A web shell is a small script (usually written in PHP, ASP, or JSP) that attackers upload to a vulnerable web application.

Think of a web shell as a hidden control panel. Once installed, it lets hackers run commands, browse files, and take over the server from their browser. What starts as a single flaw in a web app can quickly become a permanent backdoor.

According to CISA, web shells can operate on Linux, Microsoft Windows, macOS, and Network platforms.
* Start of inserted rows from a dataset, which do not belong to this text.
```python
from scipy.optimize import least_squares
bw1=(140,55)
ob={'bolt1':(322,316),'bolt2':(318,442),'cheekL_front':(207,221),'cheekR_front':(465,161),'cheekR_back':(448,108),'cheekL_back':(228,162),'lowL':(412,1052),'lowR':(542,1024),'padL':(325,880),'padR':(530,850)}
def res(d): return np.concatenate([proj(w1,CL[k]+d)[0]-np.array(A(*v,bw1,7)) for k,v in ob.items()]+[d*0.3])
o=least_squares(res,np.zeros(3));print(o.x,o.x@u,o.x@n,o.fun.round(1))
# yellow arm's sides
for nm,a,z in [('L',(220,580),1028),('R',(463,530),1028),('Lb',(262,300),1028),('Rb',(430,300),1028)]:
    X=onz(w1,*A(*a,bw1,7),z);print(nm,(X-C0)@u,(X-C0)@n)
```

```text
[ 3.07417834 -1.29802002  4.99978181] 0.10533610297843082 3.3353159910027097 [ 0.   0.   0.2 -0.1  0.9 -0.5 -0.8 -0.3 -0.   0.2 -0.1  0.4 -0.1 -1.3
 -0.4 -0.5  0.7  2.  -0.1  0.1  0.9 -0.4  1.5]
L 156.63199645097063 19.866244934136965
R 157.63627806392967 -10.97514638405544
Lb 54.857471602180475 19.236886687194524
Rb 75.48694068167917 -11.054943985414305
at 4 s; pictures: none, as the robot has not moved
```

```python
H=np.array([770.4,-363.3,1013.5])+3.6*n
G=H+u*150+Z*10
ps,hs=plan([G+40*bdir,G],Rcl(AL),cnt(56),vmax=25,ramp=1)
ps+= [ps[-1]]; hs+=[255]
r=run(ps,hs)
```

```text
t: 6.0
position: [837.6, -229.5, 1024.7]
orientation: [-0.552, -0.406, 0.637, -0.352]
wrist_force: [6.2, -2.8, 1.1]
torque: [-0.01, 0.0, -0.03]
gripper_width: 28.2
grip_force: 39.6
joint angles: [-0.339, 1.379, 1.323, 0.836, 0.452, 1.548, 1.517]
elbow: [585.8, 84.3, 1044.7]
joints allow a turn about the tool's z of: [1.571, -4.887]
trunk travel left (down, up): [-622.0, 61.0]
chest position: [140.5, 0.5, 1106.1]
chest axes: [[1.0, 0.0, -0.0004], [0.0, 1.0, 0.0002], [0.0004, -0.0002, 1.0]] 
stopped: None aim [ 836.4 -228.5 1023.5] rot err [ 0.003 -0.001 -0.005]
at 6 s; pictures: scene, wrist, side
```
Attackers usually plant web shell scripts through:

  • Remote code execution bugs in public web apps
  • Poorly secured file upload forms
  • Remote or local file inclusion (RFI/LFI) flaws
  • Outdated CMS plugins or themes, such as in WordPress

Over the years, some shells have become infamous:

  • C99 web shell: A feature-packed PHP shell with tools for file management, command execution, and databases
  • China Chopper webshell: A tiny but powerful web shell often used for stealthy persistence
  • R57 and WSO web shells: Older but still active web shells with basic file and command features
  • B374K web shell: A PHP web shell that can view processes and run commands

Let’s look at some of these web shells in action.

Figure 1: Example of a web shell attack cycle.
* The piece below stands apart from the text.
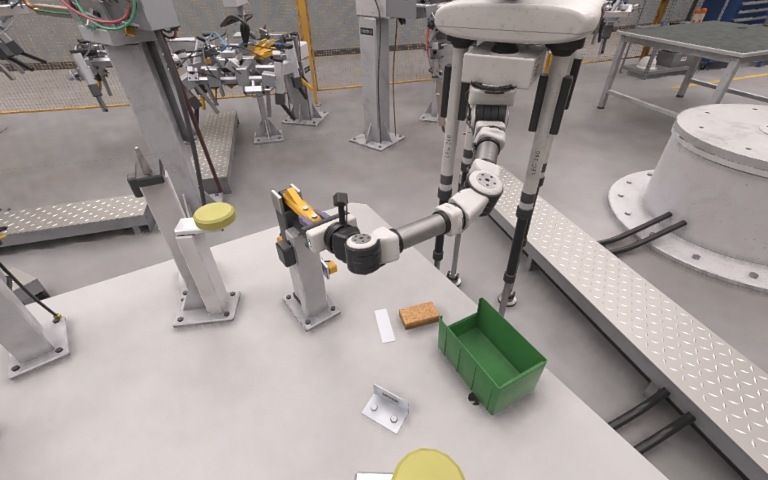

Case studies: Real-life web shell incidents

Before we break down their components, let’s look at some real-life examples of the damage web shells can do. They accounted for 35% of cyberattack incidents in Q4 2024, making them a major malicious script to watch out for.

  • April 2025: According to The Hacker News, critical bug let attackers upload JSP web shells, then use tools like Brute Ratel to escalate and steal data. Scans found hundreds of vulnerable servers exposed online.
  • July 2023: CISA reported that threat actors exploited the Citrix NetScaler/ADC flaw (CVE-2023-3519) to drop web shells (often JSP), gain remote command execution and persistence, and move laterally.
  • June 2022: MITRE ATT&CK documented how a web shell was deployed during the Ukraine Electric Power Attack, executed by a threat group with Russian connections.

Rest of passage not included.